I'm reading this: Making Stories (actually, the correct title is Making Stories: How Ten Australian Novels Were Written.) In this book, Woolfe and Grenville explore how particular works of fiction 'came about'. What's interesting about this, apart from the obvious, is that what they started out to do isn't what they ended up doing. Listen to this: 'At the beginning, our attention centred on how writers revised - revision, we believe, is at the centre of a work of art. We wanted to show revision happening on the page. Writing is an invisible art: once a phrase or line or a novel feels right, it seems inevitable...As soon as we began work on the book, however, our assumptions were tested. We thought most writers probably revised in a conscious, coherent fashion...[but] another shift in our thinking was needed - that we should be looking not only at the revising process, but at the entire evolution of the work from its gestation onwards.' (p.xi-xii) They realised they were investigating an entire process 'as far as the creator can apprehend the process' (p.xii) and that it wasn't possible to distinguish between 'writing the book' and 'revising'. (p.xii). They decided that the writing of a novel was 'unpredictable' (p.xii) and so spoke to contributors using the word 'versions' rather than 'drafts'.

You'll notice I'm taking long quotes from them - and from the introduction, which is pertinent to my own thinking process in writing this novel. They refer to work 'undergoing major transformations' (p.xiii) and briefly refer to conversations they had with writers, acknowledging that they allowed writers to change their minds when explaining their process as 'we had asked them to recall, on the spur of the moment, activities of mind that had engaged them some time ago...Second thoughts are sometimes more focused and pertinent than first ones.' (p.xiii).
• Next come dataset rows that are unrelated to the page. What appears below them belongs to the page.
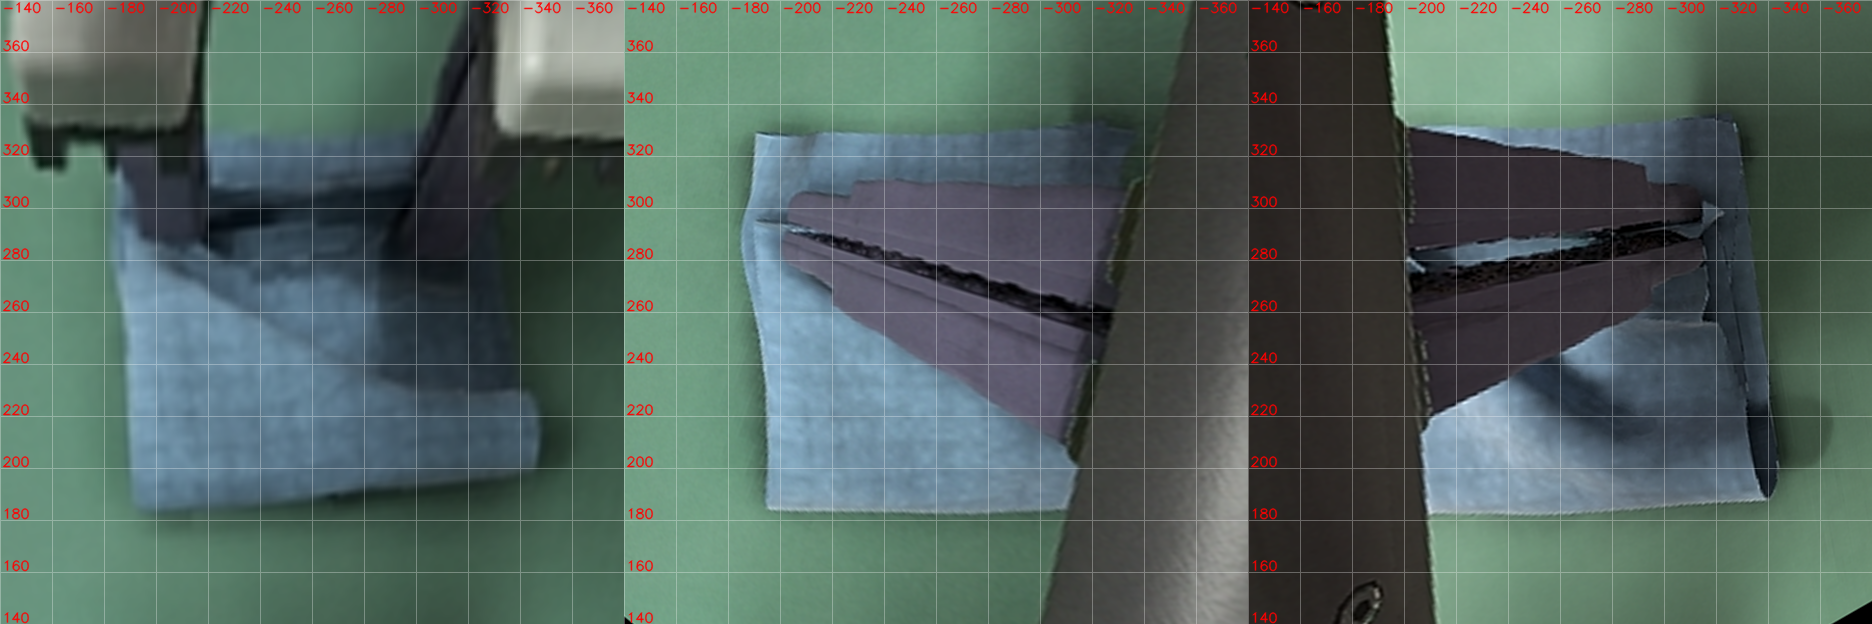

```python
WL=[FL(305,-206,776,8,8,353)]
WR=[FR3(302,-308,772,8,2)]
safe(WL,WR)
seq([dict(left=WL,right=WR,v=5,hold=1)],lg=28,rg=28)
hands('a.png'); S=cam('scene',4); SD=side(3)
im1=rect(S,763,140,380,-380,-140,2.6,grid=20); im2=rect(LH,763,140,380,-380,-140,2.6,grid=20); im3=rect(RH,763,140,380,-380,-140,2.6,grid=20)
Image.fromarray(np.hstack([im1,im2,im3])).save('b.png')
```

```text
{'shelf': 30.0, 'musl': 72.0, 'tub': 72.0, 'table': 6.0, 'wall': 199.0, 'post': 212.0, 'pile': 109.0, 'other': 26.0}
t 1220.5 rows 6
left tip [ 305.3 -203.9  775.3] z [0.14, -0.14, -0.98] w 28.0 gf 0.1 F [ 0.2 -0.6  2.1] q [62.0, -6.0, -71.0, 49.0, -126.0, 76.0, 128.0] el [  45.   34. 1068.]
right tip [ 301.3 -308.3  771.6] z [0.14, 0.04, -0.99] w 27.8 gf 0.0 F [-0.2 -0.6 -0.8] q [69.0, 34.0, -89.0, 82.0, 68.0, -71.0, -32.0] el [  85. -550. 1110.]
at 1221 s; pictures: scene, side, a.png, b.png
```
I think, even at this early stage of my reading of this exploration, I'm struck by the complex nature of it, and of my own processes, naturally. My own current novel is, to put it in Woolfe & Grenville's terms, undergoing major transformations, indeed, I'm not writing it in a linear way, I'm back-stitching - that is to say returning to previous scenes so as to stitch together the plot. As a process, this is something of a revelation to me, a bit like the norovirus, it comes upon me fast and has to come out. That sounds dramatic, but if I don't write down, quickly, what I'm thinking, oh dear... and, because I'm currently on 45000 words, I can see I haven't much further to go, not with this version at any rate.